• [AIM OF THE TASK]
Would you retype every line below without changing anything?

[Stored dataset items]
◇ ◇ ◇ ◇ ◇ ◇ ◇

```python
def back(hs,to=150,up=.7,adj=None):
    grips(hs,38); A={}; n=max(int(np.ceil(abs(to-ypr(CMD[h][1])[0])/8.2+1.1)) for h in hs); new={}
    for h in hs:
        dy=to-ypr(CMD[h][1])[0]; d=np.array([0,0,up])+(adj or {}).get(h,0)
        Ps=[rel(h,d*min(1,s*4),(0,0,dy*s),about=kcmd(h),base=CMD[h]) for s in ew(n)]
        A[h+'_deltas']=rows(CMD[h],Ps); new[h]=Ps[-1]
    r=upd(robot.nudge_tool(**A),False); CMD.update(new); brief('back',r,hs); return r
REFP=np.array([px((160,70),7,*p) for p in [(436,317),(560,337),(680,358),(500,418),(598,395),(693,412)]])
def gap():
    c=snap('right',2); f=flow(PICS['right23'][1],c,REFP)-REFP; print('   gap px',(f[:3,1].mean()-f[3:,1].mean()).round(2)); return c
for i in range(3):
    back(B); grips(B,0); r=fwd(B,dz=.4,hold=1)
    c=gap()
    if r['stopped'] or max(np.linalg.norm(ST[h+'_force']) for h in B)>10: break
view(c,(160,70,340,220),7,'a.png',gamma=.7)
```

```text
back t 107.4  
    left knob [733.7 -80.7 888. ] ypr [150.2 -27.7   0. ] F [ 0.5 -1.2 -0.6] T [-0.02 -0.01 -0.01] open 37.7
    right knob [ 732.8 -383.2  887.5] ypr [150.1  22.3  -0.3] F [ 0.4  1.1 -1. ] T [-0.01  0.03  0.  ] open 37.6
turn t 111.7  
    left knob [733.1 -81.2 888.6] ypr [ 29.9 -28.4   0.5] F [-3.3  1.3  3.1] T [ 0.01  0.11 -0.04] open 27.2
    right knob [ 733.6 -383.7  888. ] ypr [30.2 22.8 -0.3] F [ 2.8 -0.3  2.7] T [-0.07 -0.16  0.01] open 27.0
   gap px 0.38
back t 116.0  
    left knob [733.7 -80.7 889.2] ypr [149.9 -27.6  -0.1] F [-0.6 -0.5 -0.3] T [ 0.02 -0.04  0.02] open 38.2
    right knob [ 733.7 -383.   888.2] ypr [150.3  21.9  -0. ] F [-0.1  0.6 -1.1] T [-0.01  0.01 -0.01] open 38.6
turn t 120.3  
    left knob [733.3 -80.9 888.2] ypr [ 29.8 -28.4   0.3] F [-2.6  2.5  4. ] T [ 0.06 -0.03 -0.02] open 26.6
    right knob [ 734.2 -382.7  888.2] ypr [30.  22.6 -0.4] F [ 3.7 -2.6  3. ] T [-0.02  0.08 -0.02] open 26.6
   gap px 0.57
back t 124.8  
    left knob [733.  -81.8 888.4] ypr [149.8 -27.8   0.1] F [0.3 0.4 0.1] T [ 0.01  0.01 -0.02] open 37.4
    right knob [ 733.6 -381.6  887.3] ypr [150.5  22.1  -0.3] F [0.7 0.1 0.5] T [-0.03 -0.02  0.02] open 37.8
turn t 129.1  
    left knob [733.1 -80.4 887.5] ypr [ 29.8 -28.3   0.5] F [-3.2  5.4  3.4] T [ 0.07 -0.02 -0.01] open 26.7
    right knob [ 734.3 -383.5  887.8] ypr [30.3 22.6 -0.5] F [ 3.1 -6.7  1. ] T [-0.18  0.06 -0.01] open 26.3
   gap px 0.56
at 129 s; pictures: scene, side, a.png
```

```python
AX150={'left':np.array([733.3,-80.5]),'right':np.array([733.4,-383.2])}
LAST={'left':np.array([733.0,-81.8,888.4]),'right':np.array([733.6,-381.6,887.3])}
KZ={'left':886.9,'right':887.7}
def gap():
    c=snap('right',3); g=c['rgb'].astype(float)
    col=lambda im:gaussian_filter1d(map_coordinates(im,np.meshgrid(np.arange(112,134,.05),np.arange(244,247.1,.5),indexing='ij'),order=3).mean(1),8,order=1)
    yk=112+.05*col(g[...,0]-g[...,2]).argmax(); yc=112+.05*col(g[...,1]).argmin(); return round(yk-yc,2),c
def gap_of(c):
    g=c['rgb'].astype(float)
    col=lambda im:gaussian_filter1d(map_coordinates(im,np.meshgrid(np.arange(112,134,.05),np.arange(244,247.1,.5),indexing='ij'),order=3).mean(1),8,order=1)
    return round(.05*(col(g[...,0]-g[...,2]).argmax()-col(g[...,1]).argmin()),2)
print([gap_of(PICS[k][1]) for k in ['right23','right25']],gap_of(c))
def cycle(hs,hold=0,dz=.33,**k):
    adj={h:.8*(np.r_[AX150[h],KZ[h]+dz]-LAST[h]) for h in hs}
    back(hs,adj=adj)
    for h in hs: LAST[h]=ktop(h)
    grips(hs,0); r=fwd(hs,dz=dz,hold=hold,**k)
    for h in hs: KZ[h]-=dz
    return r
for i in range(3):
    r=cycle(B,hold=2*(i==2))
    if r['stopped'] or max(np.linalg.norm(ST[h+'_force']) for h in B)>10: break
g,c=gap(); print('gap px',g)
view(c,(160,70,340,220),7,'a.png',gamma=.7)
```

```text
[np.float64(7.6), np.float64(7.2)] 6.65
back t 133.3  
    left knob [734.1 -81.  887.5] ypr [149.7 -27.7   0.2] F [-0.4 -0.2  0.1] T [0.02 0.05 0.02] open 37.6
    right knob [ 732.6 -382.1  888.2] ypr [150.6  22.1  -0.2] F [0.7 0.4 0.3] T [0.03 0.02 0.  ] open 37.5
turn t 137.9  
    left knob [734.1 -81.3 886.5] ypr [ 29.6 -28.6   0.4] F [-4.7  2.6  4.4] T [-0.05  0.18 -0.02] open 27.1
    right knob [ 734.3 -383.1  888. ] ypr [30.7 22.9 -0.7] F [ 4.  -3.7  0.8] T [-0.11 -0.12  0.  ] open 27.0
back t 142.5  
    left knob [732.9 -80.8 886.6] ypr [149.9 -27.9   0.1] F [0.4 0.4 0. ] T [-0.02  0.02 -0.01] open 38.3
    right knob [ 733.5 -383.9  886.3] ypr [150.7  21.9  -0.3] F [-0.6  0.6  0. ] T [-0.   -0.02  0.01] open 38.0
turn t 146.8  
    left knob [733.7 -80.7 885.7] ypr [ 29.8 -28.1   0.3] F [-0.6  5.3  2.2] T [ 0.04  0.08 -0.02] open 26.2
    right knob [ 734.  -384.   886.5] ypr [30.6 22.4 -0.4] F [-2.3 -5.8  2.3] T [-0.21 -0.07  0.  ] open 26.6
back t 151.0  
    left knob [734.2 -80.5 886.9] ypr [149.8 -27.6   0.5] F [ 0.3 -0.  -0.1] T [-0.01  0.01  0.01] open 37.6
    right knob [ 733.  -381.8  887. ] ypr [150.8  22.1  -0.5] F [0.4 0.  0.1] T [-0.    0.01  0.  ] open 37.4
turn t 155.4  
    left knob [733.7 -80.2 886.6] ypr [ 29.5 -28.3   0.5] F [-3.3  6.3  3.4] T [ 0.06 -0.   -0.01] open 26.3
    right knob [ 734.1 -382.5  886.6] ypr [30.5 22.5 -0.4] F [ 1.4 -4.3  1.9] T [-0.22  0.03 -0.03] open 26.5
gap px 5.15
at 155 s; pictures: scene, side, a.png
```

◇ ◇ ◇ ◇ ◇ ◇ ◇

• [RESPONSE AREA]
```python
def back(hs,to=150,up=.7,adj=None):
    grips(hs,38); A={}; n=max(int(np.ceil(abs(to-ypr(CMD[h][1])[0])/8.2+1.1)) for h in hs); new={}
    for h in hs:
        dy=to-ypr(CMD[h][1])[0]; d=np.array([0,0,up])+(adj or {}).get(h,0)
        Ps=[rel(h,d*min(1,s*4),(0,0,dy*s),about=kcmd(h),base=CMD[h]) for s in ew(n)]
        A[h+'_deltas']=rows(CMD[h],Ps); new[h]=Ps[-1]
    r=upd(robot.nudge_tool(**A),False); CMD.update(new); brief('back',r,hs); return r
REFP=np.array([px((160,70),7,*p) for p in [(436,317),(560,337),(680,358),(500,418),(598,395),(693,412)]])
def gap():
    c=snap('right',2); f=flow(PICS['right23'][1],c,REFP)-REFP; print('   gap px',(f[:3,1].mean()-f[3:,1].mean()).round(2)); return c
for i in range(3):
    back(B); grips(B,0); r=fwd(B,dz=.4,hold=1)
    c=gap()
    if r['stopped'] or max(np.linalg.norm(ST[h+'_force']) for h in B)>10: break
view(c,(160,70,340,220),7,'a.png',gamma=.7)
```

```text
back t 107.4  
    left knob [733.7 -80.7 888. ] ypr [150.2 -27.7   0. ] F [ 0.5 -1.2 -0.6] T [-0.02 -0.01 -0.01] open 37.7
    right knob [ 732.8 -383.2  887.5] ypr [150.1  22.3  -0.3] F [ 0.4  1.1 -1. ] T [-0.01  0.03  0.  ] open 37.6
turn t 111.7  
    left knob [733.1 -81.2 888.6] ypr [ 29.9 -28.4   0.5] F [-3.3  1.3  3.1] T [ 0.01  0.11 -0.04] open 27.2
    right knob [ 733.6 -383.7  888. ] ypr [30.2 22.8 -0.3] F [ 2.8 -0.3  2.7] T [-0.07 -0.16  0.01] open 27.0
   gap px 0.38
back t 116.0  
    left knob [733.7 -80.7 889.2] ypr [149.9 -27.6  -0.1] F [-0.6 -0.5 -0.3] T [ 0.02 -0.04  0.02] open 38.2
    right knob [ 733.7 -383.   888.2] ypr [150.3  21.9  -0. ] F [-0.1  0.6 -1.1] T [-0.01  0.01 -0.01] open 38.6
turn t 120.3  
    left knob [733.3 -80.9 888.2] ypr [ 29.8 -28.4   0.3] F [-2.6  2.5  4. ] T [ 0.06 -0.03 -0.02] open 26.6
    right knob [ 734.2 -382.7  888.2] ypr [30.  22.6 -0.4] F [ 3.7 -2.6  3. ] T [-0.02  0.08 -0.02] open 26.6
   gap px 0.57
back t 124.8  
    left knob [733.  -81.8 888.4] ypr [149.8 -27.8   0.1] F [0.3 0.4 0.1] T [ 0.01  0.01 -0.02] open 37.4
    right knob [ 733.6 -381.6  887.3] ypr [150.5  22.1  -0.3] F [0.7 0.1 0.5] T [-0.03 -0.02  0.02] open 37.8
turn t 129.1  
    left knob [733.1 -80.4 887.5] ypr [ 29.8 -28.3   0.5] F [-3.2  5.4  3.4] T [ 0.07 -0.02 -0.01] open 26.7
    right knob [ 734.3 -383.5  887.8] ypr [30.3 22.6 -0.5] F [ 3.1 -6.7  1. ] T [-0.18  0.06 -0.01] open 26.3
   gap px 0.56
at 129 s; pictures: scene, side, a.png
```

```python
AX150={'left':np.array([733.3,-80.5]),'right':np.array([733.4,-383.2])}
LAST={'left':np.array([733.0,-81.8,888.4]),'right':np.array([733.6,-381.6,887.3])}
KZ={'left':886.9,'right':887.7}
def gap():
    c=snap('right',3); g=c['rgb'].astype(float)
    col=lambda im:gaussian_filter1d(map_coordinates(im,np.meshgrid(np.arange(112,134,.05),np.arange(244,247.1,.5),indexing='ij'),order=3).mean(1),8,order=1)
    yk=112+.05*col(g[...,0]-g[...,2]).argmax(); yc=112+.05*col(g[...,1]).argmin(); return round(yk-yc,2),c
def gap_of(c):
    g=c['rgb'].astype(float)
    col=lambda im:gaussian_filter1d(map_coordinates(im,np.meshgrid(np.arange(112,134,.05),np.arange(244,247.1,.5),indexing='ij'),order=3).mean(1),8,order=1)
    return round(.05*(col(g[...,0]-g[...,2]).argmax()-col(g[...,1]).argmin()),2)
print([gap_of(PICS[k][1]) for k in ['right23','right25']],gap_of(c))
def cycle(hs,hold=0,dz=.33,**k):
    adj={h:.8*(np.r_[AX150[h],KZ[h]+dz]-LAST[h]) for h in hs}
    back(hs,adj=adj)
    for h in hs: LAST[h]=ktop(h)
    grips(hs,0); r=fwd(hs,dz=dz,hold=hold,**k)
    for h in hs: KZ[h]-=dz
    return r
for i in range(3):
    r=cycle(B,hold=2*(i==2))
    if r['stopped'] or max(np.linalg.norm(ST[h+'_force']) for h in B)>10: break
g,c=gap(); print('gap px',g)
view(c,(160,70,340,220),7,'a.png',gamma=.7)
```

```text
[np.float64(7.6), np.float64(7.2)] 6.65
back t 133.3  
    left knob [734.1 -81.  887.5] ypr [149.7 -27.7   0.2] F [-0.4 -0.2  0.1] T [0.02 0.05 0.02] open 37.6
    right knob [ 732.6 -382.1  888.2] ypr [150.6  22.1  -0.2] F [0.7 0.4 0.3] T [0.03 0.02 0.  ] open 37.5
turn t 137.9  
    left knob [734.1 -81.3 886.5] ypr [ 29.6 -28.6   0.4] F [-4.7  2.6  4.4] T [-0.05  0.18 -0.02] open 27.1
    right knob [ 734.3 -383.1  888. ] ypr [30.7 22.9 -0.7] F [ 4.  -3.7  0.8] T [-0.11 -0.12  0.  ] open 27.0
back t 142.5  
    left knob [732.9 -80.8 886.6] ypr [149.9 -27.9   0.1] F [0.4 0.4 0. ] T [-0.02  0.02 -0.01] open 38.3
    right knob [ 733.5 -383.9  886.3] ypr [150.7  21.9  -0.3] F [-0.6  0.6  0. ] T [-0.   -0.02  0.01] open 38.0
turn t 146.8  
    left knob [733.7 -80.7 885.7] ypr [ 29.8 -28.1   0.3] F [-0.6  5.3  2.2] T [ 0.04  0.08 -0.02] open 26.2
    right knob [ 734.  -384.   886.5] ypr [30.6 22.4 -0.4] F [-2.3 -5.8  2.3] T [-0.21 -0.07  0.  ] open 26.6
back t 151.0  
    left knob [734.2 -80.5 886.9] ypr [149.8 -27.6   0.5] F [ 0.3 -0.  -0.1] T [-0.01  0.01  0.01] open 37.6
    right knob [ 733.  -381.8  887. ] ypr [150.8  22.1  -0.5] F [0.4 0.  0.1] T [-0.    0.01  0.  ] open 37.4
turn t 155.4  
    left knob [733.7 -80.2 886.6] ypr [ 29.5 -28.3   0.5] F [-3.3  6.3  3.4] T [ 0.06 -0.   -0.01] open 26.3
    right knob [ 734.1 -382.5  886.6] ypr [30.5 22.5 -0.4] F [ 1.4 -4.3  1.9] T [-0.22  0.03 -0.03] open 26.5
gap px 5.15
at 155 s; pictures: scene, side, a.png
```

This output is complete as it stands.